How I approach market research as a product designer turned founder

Understanding how to approach market research through product design thinking
Written by
Wyatt
Published on
April 16, 2024

As a product designer, I approach market research much like I would a user interview or competitor analysis of specific user flows.

Listening to People


People are the lifeblood of our insights. I often meet with many individuals to listen to them, understand their motivations and frustrations, and get to the heart of what makes them tick.

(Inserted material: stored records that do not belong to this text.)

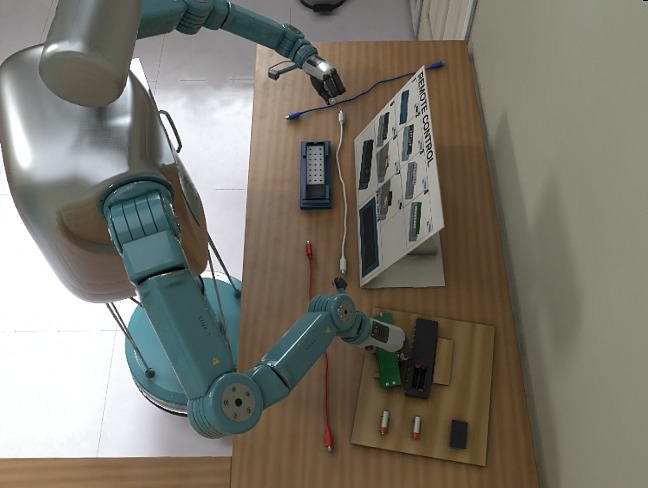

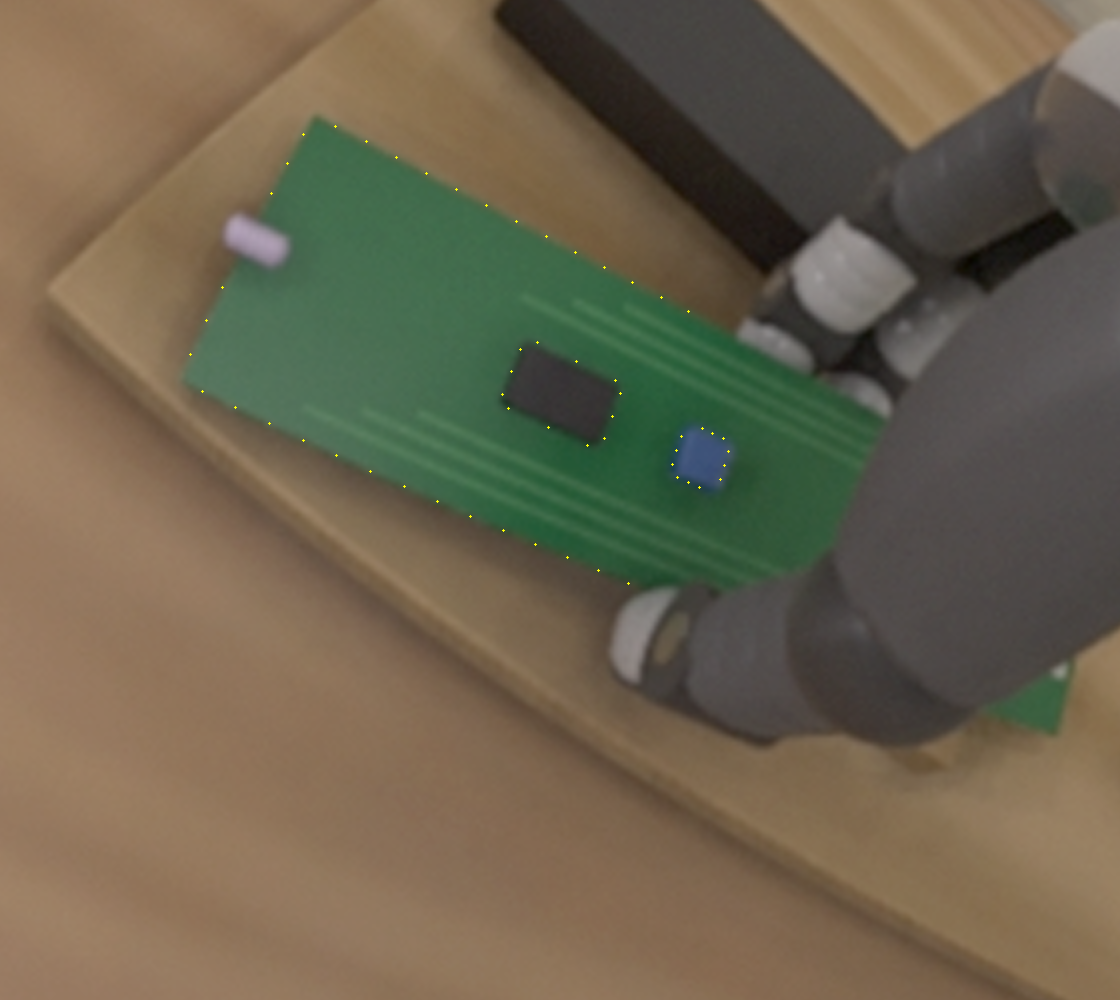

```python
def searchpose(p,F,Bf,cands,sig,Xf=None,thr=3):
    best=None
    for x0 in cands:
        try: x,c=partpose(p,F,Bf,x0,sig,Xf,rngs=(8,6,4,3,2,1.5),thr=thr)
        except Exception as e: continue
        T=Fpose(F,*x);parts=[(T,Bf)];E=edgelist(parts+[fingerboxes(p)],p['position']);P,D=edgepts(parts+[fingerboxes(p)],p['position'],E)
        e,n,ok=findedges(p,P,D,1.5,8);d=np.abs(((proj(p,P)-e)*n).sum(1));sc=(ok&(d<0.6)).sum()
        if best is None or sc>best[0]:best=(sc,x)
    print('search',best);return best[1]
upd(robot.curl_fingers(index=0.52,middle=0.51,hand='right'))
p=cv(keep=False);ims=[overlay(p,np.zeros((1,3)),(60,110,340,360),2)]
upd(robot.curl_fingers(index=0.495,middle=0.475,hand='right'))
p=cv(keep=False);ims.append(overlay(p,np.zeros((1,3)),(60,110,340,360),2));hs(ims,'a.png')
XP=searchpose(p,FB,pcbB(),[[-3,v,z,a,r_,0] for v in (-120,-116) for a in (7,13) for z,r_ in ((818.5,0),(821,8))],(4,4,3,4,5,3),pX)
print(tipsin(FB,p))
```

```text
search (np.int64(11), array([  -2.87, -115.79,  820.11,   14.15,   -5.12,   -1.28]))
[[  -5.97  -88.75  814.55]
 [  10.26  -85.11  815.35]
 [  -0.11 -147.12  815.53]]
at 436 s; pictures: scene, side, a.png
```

Watching User Interactions


I regularly conduct Zoom calls to observe how people manage their workflows, whether for current products or future concepts. I ask them to demonstrate how they accomplish specific tasks and to think aloud. For example, do they use Google Sheets to manually track certain activities?

Identifying Workarounds


Discovering user-created solutions is one of my favorite activities and it often leads to innovations, such as the creation of emailemu.com. I look for routine behaviors that might be overlooked but actually represent significant inefficiencies.

Observations of Inefficiencies


For instance, I've observed marketers inefficiently managing their emails—categorizing and sorting messages they wish to reference later. Similarly, others use separate Google spreadsheets to track changes on competitors’ websites, or take numerous screenshots of different parts of these sites.

Understanding Daily Operations


I delve into what occupies most of their time, what frustrates them enough to quit, what excites them, and what topics they passionately discuss.

Focusing on the Details


When designing UI, I prioritize minor adjustments that have a major impact. I apply the same principle to market research, targeting small but significant problems that are often overlooked by larger companies, and considering how subtle changes can enhance user satisfaction.

Seeking Common Themes


I search for recurring issues across the market, similar to how I determine new features to implement. Addressing common challenges is more scalable and impactful than focusing on isolated incidents.

Observing Actions Over Words


I pay close attention to what people actually do with a product rather than what they claim they will do. Often, there's a disconnect between a user's intentions and their actual behavior, particularly when it involves purchasing or using a product.